Gosto de receber mas gosto de dar presentes também. E estou ansiosa para produzir os presentes que eu vou enviar na próxima semana. Ontem eu recebi o nome da pessoa de quem me tornarei amiga invisível e adorei, adorei a pessoa na hora, sem nunca ter visto, lido, nem ouvido a nega. Não sei se posso comentar quem é... preciso conferir as regras do evento, ler as postagens do ano passado e ver como as pessoas trataram isso. Mas o que posso adiantar é que serei a amiga invisível de uma senhorita espanhola que tem um blog de sobremesas, sim, SO-BRE-ME-SAS e de quem eu nunca tinha ouvido falar! Ela idolatra os mesmos ingredientes que eu e vou poder enviar o presente que planejei e já tenho certeza de que ela vai gostar. Espero que a minha leitora, aquela que vai receber o segundo presente, também goste de criar sobremesas pois, como anunciei, o segundo presente será idêntido ao primeiro.



Se alguém por aí chegou aqui no blog agora, por acaso, e não sabe do que eu estou falando eu explico. Você tem até segunda feira, dia 2 de novembro, até as 22:00 horas horário de Brasília, para colocar um comentário qualquer nessa mensagem e amanhã eu vou sortear uma pessoa da lista de comentários e anunciar a sortuda no dia 3 de novembro. A pessoa sorteada vai precisar me mandar um email com dados pessoais, nome, endereço completo para receber um presente que será idêntico ao presente que eu vou enviar para o envento AIG e algumas informações sobre ela. E mesmo que a sorteada seja uma anônima eu vou ter que publicar o nome real da pessoa e falar quem ganhou, se tem blog, se não tem, onde mora, informações basiquinhas sobre a premiada... faz parte.
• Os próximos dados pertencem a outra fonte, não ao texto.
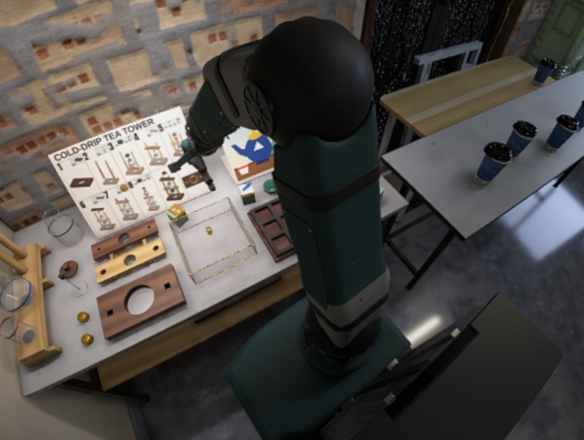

A belezura que vocês veem (soa estranho, mas consulte você mesma o link) nas fotos é o pudim de fava de baunilha servido com groselhas do meu jardim (as groselhas foram colhidas, congeladas e, na manhã da festa, decongeladas e resistiram perfeitamente. A adição das groselhas azedinhas foi uma grande idéia e o pudim ficou uma delícia e causou sensação na festa. Foi uma nova versão do meu pudim de baunilha de sempre. O meu problema? Eu vivo alterando as minhas receitas, mesmo as boas. Vivo trocando gemas por claras, claras por ovos inteiros e ovos inteiros por gemas apenas, por exemplo. Faz parte do meu show, não consigo evitar. Quando eu vejo já alterei. O pudim que eu faço normalmente leva ovos inteiros e gemas, mas desta vez resolvi usar só gemas. Ficou perfeito, usei uma mistura de leite integral e desnatado, talvez o melhor tivesse sido usar leite semi-desnatado direto, mas usei uma mistura de leite integral com 3,4% de gordura e leite desnatado com 0,1% de gordura e seis gemas apenas, ao invés de 3 ovos e duas gemas. Ficou uma maravilha na minha opinião de adoradora de doces de ovos.
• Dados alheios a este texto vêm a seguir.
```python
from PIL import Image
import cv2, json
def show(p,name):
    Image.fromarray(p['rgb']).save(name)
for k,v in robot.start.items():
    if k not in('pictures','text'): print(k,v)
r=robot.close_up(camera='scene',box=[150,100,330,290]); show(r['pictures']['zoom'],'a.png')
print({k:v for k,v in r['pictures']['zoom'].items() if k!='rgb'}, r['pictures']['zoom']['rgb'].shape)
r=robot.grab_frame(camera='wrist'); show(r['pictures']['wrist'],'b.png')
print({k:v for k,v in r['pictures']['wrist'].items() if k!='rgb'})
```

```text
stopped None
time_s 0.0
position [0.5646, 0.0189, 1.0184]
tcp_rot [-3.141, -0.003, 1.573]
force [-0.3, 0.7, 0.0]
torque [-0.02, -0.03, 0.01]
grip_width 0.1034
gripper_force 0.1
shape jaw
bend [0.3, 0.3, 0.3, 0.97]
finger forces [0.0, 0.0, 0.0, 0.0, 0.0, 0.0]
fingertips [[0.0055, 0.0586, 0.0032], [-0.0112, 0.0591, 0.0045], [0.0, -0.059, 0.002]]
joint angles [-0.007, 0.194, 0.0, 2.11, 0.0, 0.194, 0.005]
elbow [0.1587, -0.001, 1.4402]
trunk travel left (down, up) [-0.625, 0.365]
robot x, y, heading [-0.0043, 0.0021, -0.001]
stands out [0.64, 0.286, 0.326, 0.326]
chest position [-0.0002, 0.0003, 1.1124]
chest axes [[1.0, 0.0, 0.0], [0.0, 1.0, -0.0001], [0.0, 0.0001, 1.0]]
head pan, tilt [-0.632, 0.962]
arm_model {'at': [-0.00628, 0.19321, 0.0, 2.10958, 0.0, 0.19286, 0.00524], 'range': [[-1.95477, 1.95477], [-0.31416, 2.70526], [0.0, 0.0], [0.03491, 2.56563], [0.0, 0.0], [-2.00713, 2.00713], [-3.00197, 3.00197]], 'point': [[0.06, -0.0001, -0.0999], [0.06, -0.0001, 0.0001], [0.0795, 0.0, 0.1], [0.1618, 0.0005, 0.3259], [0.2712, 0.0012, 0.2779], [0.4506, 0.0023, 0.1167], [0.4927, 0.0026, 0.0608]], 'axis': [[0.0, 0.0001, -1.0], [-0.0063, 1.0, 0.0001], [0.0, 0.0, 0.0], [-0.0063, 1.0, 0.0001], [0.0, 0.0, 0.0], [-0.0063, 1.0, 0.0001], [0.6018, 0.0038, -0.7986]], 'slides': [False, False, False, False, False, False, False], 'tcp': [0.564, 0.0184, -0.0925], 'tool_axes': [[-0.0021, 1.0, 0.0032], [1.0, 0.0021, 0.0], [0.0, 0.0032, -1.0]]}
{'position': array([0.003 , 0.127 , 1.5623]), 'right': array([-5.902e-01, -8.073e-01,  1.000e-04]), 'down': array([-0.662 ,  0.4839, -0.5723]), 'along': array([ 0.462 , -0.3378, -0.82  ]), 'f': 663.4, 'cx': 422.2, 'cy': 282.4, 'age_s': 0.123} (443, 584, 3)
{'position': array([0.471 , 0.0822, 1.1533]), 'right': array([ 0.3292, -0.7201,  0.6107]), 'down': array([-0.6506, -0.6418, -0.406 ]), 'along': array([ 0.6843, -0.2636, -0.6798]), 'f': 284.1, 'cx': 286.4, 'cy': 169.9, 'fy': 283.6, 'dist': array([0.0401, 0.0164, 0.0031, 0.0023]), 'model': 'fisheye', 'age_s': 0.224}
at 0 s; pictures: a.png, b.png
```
Outra sensação da festa foram as romãs. Eu tinha comprado algumas romãs para servir com o pudim de baunilha mas resolvi servir este pudim com as groselhas. Foi então que eu provei e decidi bater os gomos de romãs com mate frio e servir gelado. Além disso eu servi os gomos de romãs com os sorvetes. O mate com romãs ficou fantástico, primeira vez que fiz e adorei e ainda surpreendi meu público. Além disso eu tinha uma pequena seleção de sorvetes no freezer produzidos especialmente para a festa e deu super certo a idéia de sorvetes de frutas com romãs. O sorvete de banana ficou ótimo, mas o de framboesa ficou um espanto de tão bom. Sem dúvida é o melhor sorvete que eu já fiz na minha vida, ficou tão bom, mas tão bom que eu não sei se sou capaz de fazer outro sorvete tão bom. O creme de leite é um diferencial importante no sorvete, sem dúvida, deixa mais cremoso, mas a produção de sorvete sem máquina é uma coisa sempre surpreendente, de resultados inesperados...



O sorvete de banana eu já tinha feito antes, sob influencia de um sorvete de banana que a Gasparzinha publicou umas semanas atrás. A receita da Gasparzinha é feita com creme de leite, açúcar e máquina de sorvete e eu resolvi inventar uma receita de sorvete de banana que combinasse mais com o meu gosto já que não gosto da idéia de bananas "cruas" com creme de leite e por isso eu usei iogurte e mel, o par perfeito para bananas. Acho que sorvete de bananas cozidas, ou caramelizadas, fica tudo com creme de leite, um sonho, mas bananas frescas, amassadas ficam melhores com iogurte e mel, acho eu. Vivendo e experimentando...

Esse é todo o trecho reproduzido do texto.